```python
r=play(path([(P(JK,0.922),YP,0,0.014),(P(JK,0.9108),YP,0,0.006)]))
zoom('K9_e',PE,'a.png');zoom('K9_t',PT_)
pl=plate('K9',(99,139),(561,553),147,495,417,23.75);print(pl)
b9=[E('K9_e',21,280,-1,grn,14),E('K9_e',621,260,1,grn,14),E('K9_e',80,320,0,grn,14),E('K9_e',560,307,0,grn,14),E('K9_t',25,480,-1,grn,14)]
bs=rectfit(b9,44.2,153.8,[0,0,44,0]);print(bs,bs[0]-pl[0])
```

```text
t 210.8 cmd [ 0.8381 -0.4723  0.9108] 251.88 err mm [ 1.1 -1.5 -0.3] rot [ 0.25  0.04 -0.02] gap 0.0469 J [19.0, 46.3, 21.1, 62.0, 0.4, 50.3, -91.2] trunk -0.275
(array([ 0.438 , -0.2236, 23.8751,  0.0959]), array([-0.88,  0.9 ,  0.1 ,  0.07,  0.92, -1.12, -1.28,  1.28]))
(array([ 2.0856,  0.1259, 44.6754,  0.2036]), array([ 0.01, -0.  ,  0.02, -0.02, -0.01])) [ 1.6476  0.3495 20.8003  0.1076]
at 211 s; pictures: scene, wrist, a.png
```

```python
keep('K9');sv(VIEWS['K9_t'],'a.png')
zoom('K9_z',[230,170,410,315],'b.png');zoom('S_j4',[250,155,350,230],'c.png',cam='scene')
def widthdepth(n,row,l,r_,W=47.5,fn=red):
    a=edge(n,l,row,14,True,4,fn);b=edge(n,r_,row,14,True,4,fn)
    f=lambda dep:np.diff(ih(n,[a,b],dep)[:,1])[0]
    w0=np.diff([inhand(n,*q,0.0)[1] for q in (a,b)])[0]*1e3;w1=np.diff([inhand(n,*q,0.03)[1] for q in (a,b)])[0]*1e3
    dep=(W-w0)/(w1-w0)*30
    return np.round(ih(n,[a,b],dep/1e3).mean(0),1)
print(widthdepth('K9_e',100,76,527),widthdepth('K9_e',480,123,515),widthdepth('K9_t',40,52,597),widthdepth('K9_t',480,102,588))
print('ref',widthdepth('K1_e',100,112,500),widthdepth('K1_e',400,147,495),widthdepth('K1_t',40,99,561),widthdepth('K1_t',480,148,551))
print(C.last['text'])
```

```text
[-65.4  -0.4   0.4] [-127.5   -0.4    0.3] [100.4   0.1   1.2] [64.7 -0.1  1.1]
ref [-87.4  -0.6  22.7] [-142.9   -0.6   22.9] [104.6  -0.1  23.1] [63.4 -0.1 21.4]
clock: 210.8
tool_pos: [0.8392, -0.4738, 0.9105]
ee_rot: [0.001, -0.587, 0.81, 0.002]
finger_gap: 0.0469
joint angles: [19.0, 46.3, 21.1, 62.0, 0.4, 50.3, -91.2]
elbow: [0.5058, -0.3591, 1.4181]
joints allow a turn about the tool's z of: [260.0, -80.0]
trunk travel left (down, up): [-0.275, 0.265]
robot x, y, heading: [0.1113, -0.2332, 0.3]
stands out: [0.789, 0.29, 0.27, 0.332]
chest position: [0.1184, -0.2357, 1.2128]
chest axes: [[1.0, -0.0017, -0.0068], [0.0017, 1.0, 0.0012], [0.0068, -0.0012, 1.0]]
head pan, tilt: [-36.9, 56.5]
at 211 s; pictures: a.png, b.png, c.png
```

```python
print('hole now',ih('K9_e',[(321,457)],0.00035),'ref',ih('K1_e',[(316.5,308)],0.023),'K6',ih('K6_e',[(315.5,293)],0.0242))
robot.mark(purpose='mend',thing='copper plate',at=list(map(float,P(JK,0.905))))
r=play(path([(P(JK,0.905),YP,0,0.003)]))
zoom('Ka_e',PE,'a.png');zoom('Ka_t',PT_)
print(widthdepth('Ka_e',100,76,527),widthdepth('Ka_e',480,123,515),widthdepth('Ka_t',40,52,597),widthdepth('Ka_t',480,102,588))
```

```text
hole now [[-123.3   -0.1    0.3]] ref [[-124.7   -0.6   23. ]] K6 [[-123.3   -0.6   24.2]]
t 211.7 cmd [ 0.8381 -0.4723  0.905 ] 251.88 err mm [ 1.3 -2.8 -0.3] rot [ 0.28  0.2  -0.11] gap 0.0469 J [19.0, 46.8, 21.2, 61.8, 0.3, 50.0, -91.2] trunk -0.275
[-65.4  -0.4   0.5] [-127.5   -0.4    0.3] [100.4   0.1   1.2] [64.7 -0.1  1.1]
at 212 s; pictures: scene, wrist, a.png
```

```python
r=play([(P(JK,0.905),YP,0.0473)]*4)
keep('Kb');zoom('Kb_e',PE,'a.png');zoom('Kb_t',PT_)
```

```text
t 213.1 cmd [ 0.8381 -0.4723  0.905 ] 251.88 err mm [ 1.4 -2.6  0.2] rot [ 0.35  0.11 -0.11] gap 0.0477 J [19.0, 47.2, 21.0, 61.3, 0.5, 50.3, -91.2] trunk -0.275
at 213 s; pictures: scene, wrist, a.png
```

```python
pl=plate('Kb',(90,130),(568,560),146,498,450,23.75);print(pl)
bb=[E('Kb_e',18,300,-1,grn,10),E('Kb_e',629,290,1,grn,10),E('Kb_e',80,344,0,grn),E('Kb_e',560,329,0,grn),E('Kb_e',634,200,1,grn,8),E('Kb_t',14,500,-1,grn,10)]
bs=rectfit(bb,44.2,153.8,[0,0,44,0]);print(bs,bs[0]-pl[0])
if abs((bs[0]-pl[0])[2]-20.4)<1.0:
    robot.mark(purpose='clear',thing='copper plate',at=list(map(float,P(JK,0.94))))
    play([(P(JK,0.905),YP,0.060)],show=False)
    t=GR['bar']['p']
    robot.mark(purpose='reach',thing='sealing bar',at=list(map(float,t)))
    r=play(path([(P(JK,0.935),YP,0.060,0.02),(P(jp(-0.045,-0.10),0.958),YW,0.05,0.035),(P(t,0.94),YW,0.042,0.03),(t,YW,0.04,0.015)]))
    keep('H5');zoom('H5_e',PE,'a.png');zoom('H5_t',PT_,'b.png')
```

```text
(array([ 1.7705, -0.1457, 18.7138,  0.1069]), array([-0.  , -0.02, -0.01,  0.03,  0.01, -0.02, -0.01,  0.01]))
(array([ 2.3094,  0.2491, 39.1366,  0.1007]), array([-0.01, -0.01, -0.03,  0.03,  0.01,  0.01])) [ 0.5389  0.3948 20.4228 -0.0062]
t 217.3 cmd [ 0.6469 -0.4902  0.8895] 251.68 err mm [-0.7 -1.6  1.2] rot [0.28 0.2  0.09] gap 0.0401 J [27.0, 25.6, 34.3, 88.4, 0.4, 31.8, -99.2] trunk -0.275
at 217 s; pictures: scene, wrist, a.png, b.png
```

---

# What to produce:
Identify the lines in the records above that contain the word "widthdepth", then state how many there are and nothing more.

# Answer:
4